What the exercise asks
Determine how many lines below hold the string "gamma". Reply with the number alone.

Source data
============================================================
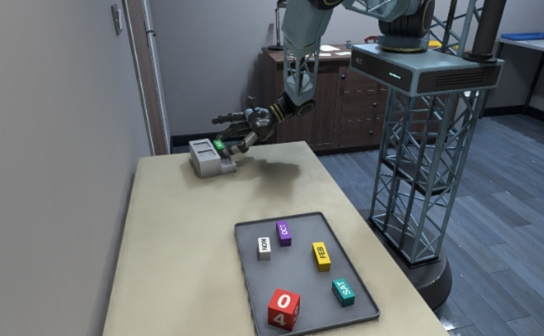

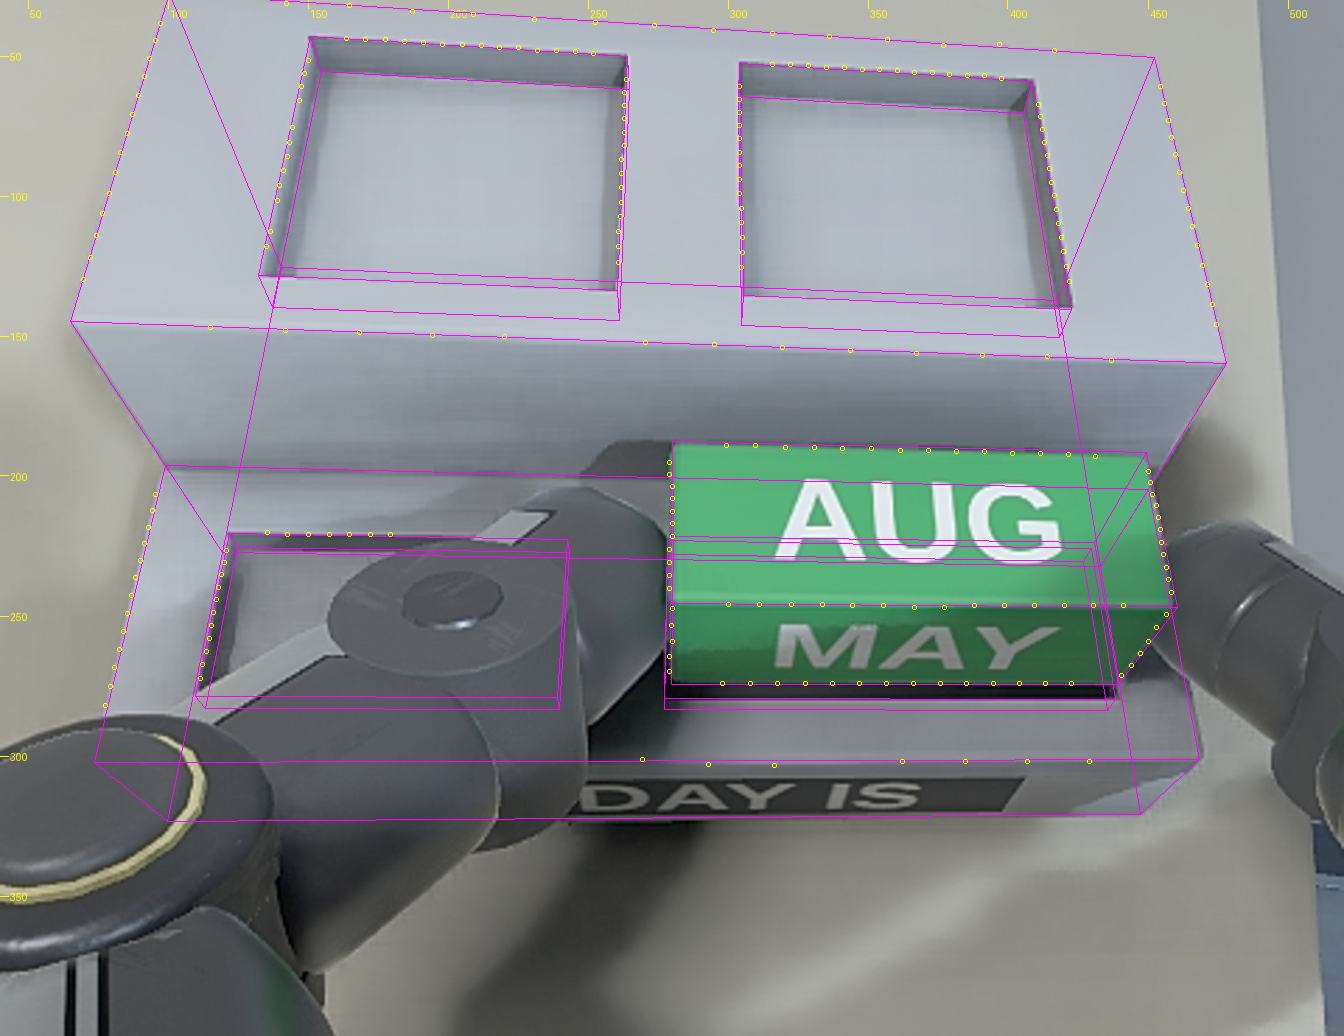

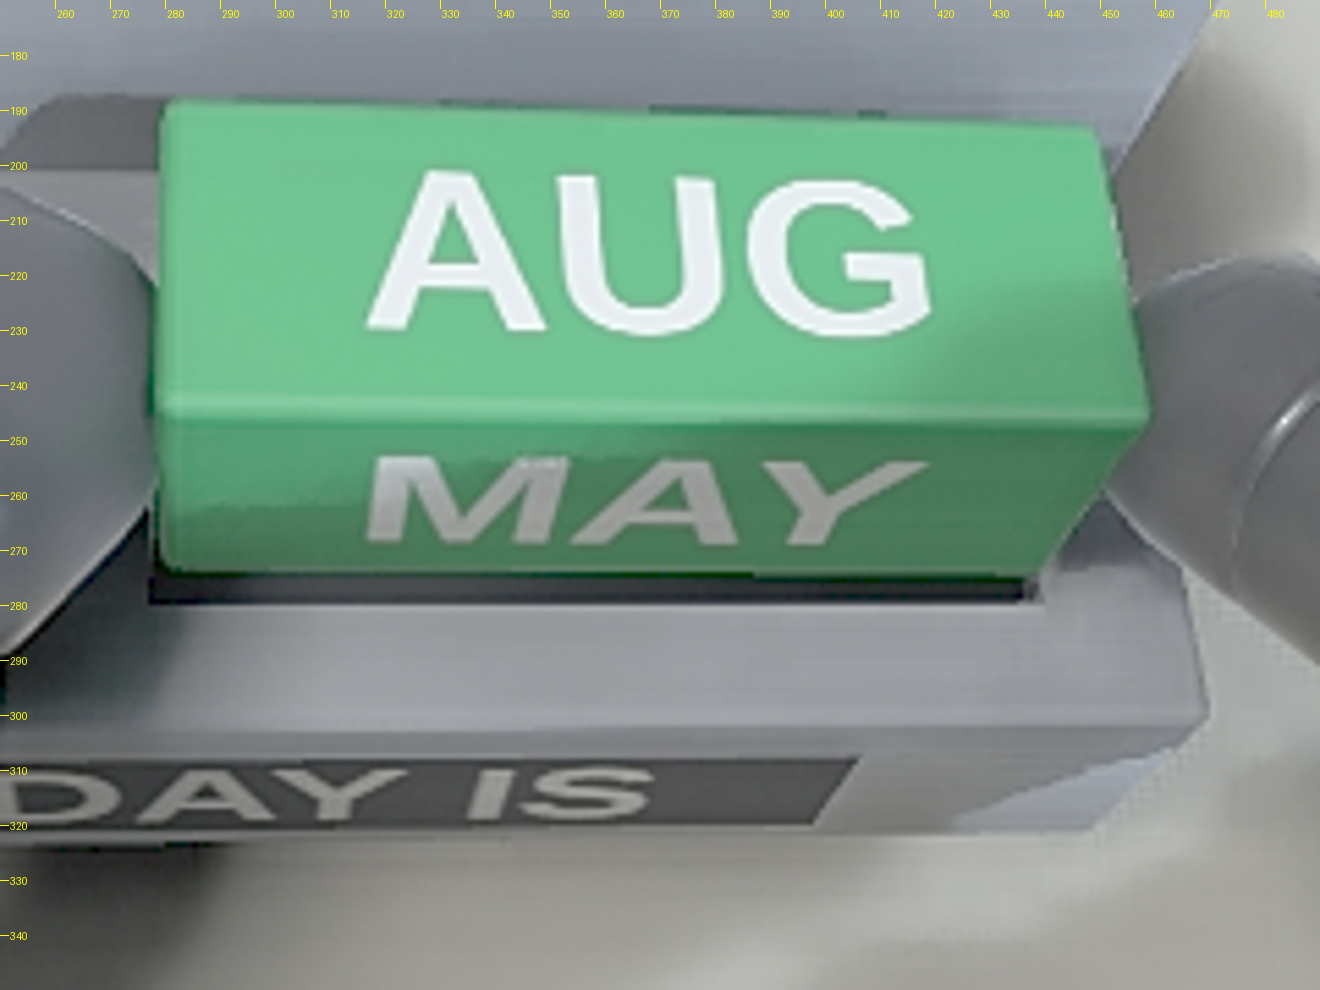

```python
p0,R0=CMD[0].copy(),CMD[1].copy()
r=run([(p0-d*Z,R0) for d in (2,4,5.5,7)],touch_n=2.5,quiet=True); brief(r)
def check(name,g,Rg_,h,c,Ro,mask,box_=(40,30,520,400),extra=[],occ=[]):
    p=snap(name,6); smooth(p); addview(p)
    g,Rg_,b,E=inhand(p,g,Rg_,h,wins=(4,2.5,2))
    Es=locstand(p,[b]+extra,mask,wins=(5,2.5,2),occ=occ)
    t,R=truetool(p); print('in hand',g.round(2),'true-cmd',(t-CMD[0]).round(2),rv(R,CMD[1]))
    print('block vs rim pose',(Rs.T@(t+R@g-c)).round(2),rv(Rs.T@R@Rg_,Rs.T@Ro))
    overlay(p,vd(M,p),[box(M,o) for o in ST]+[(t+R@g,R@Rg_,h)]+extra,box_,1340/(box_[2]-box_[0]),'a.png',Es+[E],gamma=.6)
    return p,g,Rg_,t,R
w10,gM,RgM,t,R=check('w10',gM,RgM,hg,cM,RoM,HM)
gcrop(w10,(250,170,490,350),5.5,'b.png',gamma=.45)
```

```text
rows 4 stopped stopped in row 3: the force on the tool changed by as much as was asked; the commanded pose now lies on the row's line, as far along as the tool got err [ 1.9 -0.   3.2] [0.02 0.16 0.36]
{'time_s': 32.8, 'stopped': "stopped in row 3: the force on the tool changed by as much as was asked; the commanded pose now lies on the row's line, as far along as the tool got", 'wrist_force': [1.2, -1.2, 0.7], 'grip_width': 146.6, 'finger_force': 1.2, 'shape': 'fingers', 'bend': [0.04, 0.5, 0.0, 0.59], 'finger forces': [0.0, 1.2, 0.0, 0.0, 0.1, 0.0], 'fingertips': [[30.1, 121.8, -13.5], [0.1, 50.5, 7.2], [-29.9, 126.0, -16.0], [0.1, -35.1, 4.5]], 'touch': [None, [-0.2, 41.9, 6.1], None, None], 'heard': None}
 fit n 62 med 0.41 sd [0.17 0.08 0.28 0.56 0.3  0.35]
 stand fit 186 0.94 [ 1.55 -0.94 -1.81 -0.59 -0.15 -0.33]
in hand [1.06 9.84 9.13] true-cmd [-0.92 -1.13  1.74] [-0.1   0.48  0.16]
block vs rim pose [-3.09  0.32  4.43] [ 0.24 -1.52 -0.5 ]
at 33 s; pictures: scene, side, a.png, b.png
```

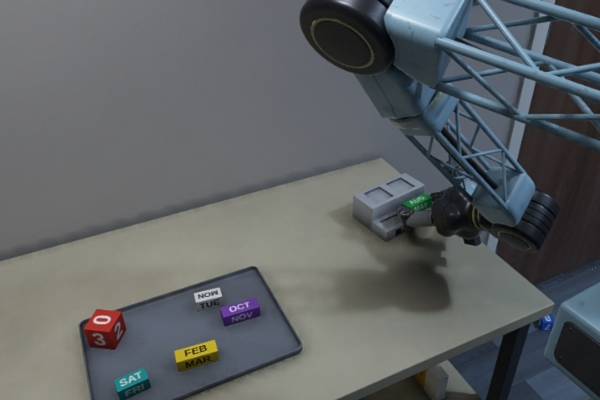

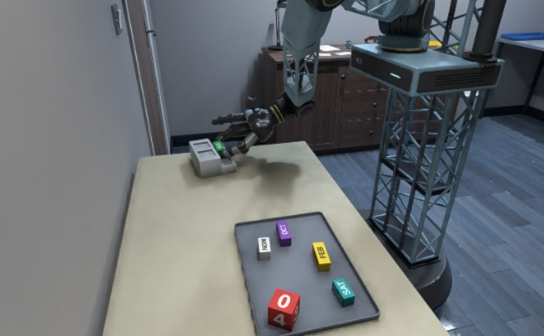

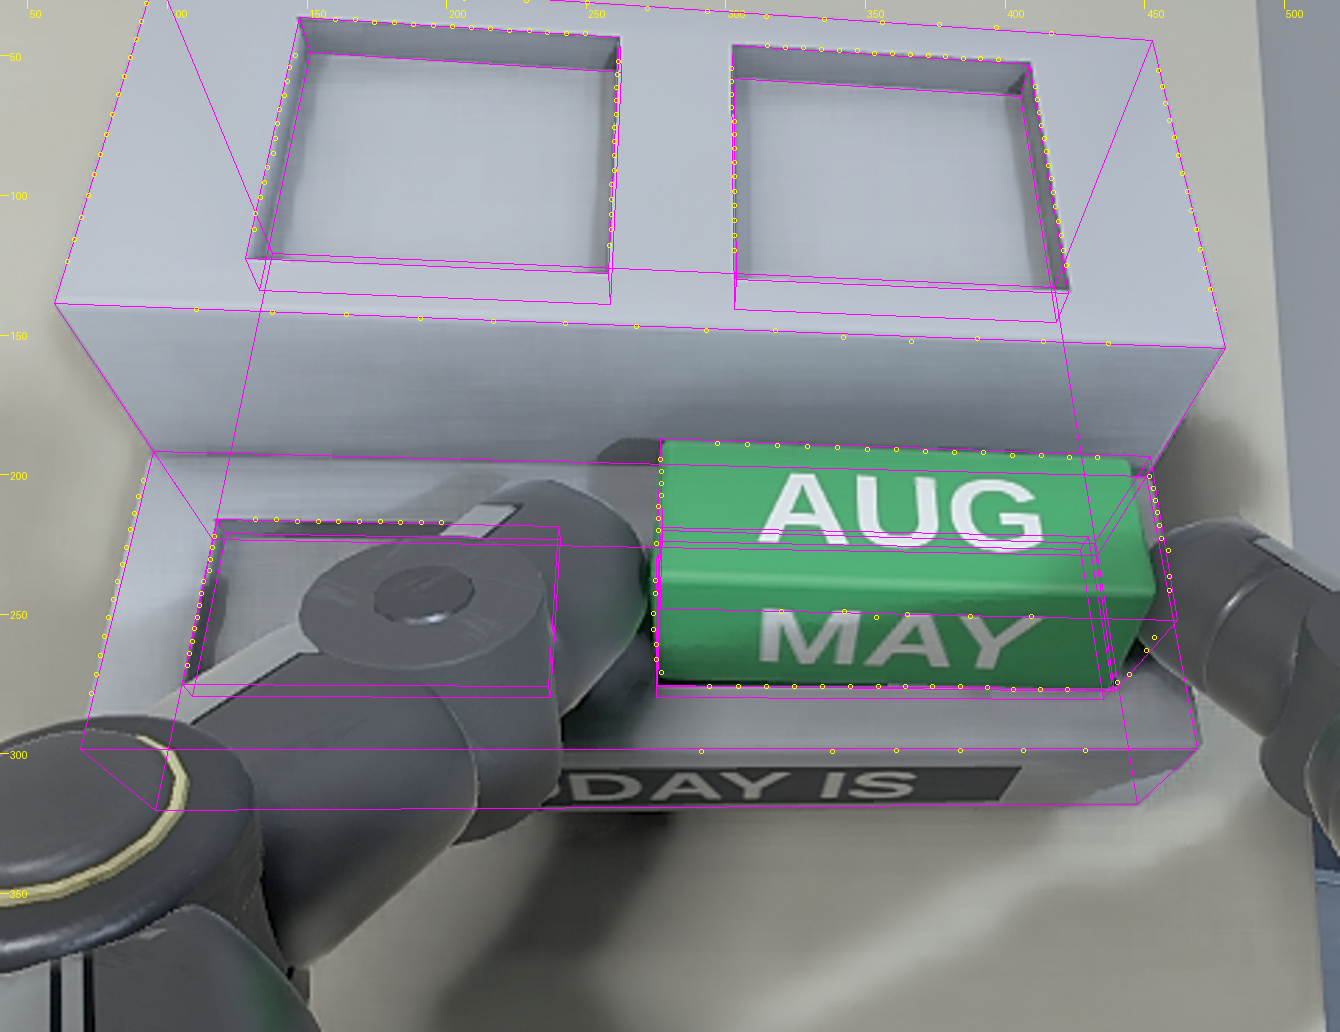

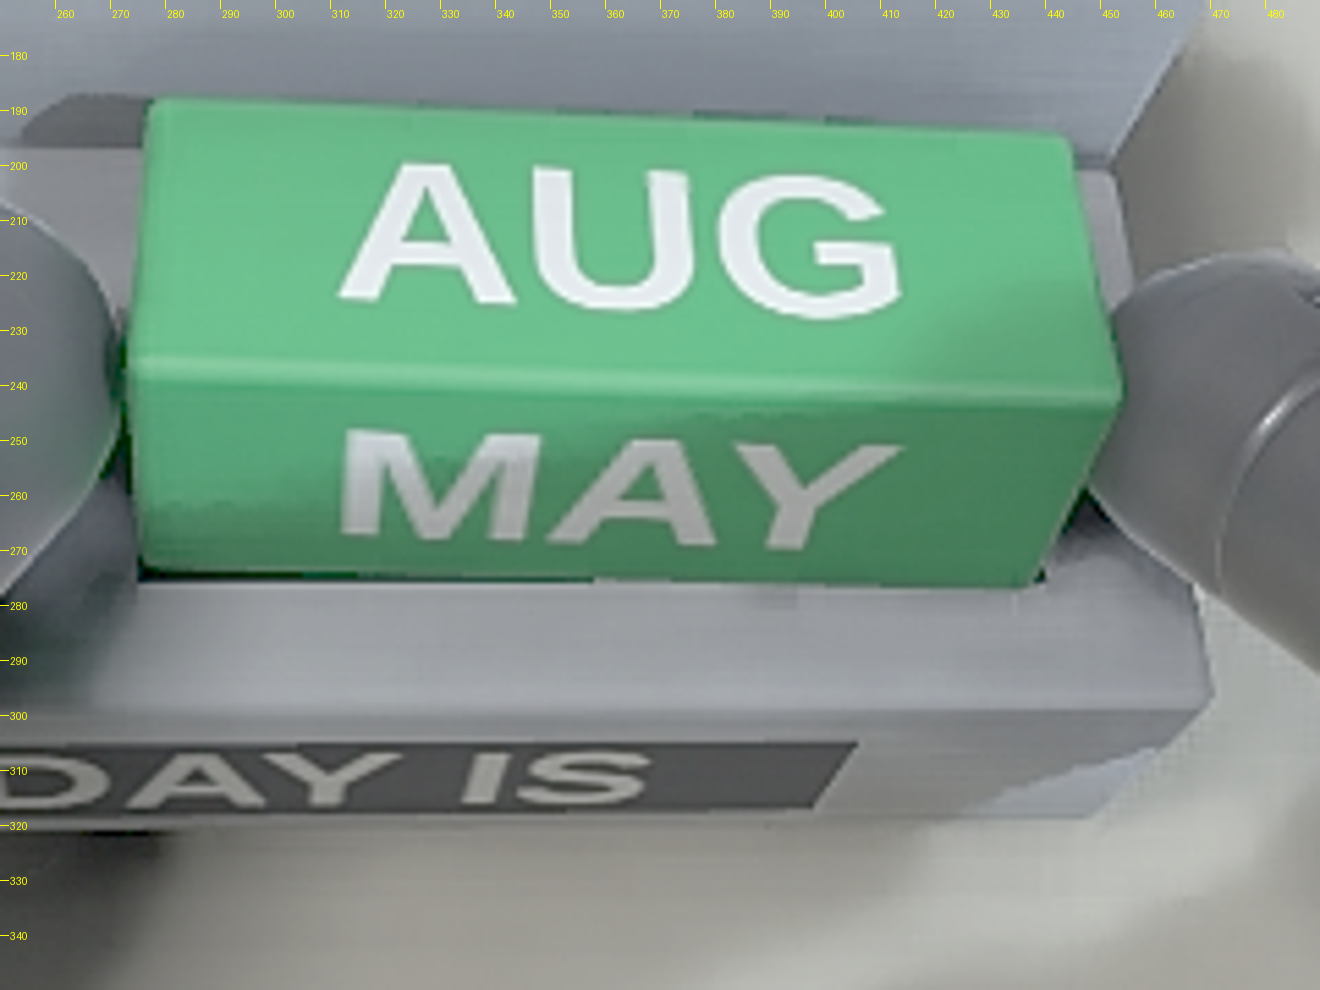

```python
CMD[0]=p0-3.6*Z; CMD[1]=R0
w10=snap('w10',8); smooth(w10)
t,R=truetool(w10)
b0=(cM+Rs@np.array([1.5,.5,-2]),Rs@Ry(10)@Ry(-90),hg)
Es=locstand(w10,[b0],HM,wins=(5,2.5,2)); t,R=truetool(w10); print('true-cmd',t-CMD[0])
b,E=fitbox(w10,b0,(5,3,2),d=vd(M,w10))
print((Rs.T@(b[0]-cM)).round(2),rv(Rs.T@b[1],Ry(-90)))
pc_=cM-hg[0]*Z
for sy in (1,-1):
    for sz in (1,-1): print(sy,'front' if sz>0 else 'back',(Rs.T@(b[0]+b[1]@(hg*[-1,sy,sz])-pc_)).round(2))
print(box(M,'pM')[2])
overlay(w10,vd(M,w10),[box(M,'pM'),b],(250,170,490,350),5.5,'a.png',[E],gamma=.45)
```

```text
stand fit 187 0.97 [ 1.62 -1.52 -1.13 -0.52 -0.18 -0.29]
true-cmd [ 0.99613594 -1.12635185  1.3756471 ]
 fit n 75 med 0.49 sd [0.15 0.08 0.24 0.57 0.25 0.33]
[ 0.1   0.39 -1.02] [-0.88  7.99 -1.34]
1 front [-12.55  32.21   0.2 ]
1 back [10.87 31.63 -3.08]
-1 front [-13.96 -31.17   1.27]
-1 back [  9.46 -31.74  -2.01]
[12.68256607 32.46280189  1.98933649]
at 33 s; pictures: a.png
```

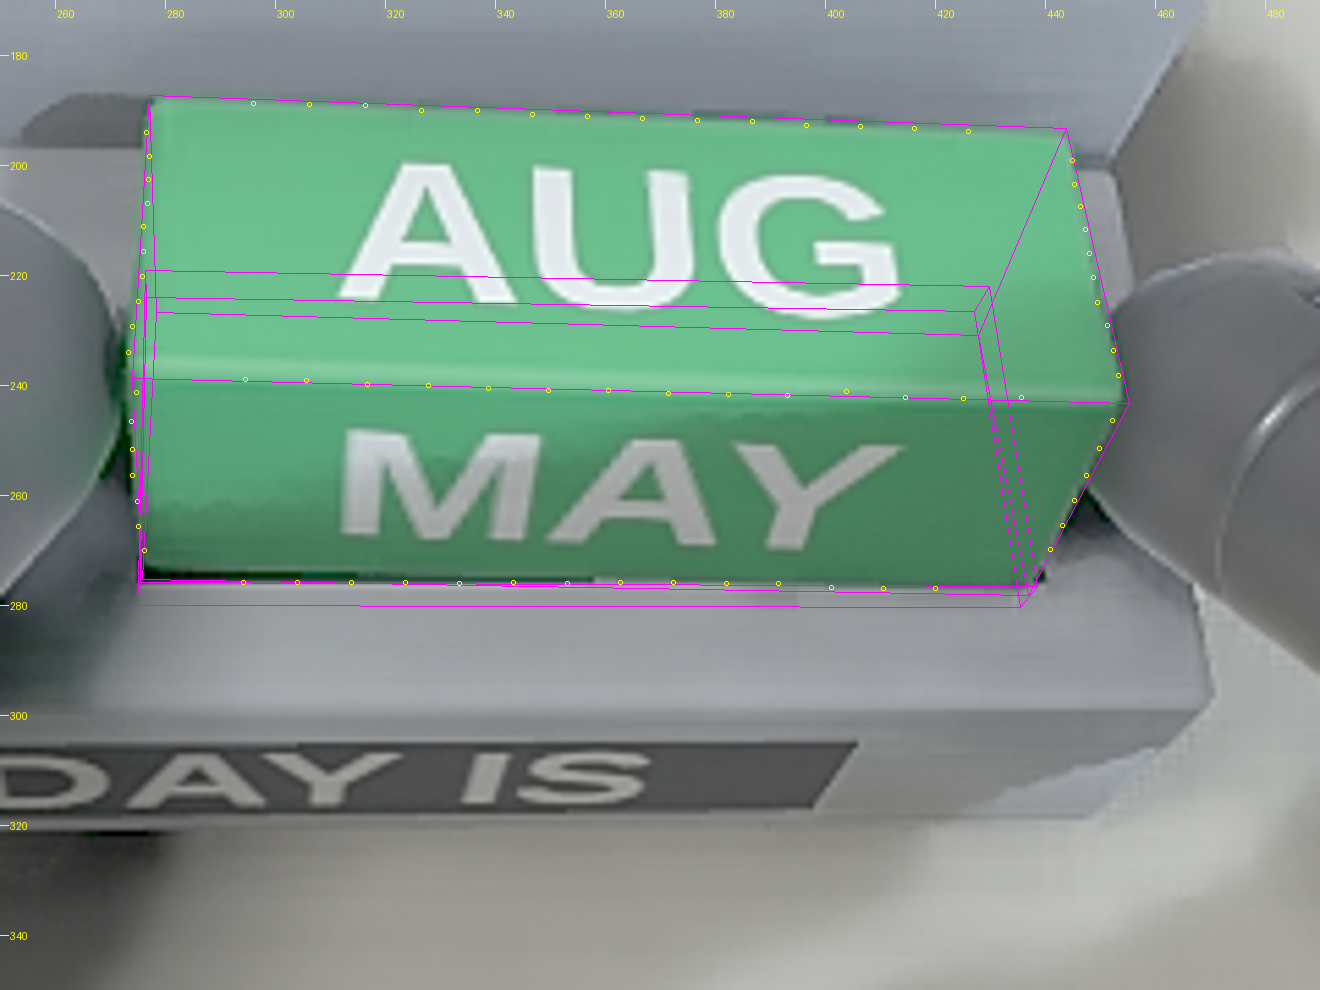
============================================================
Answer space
3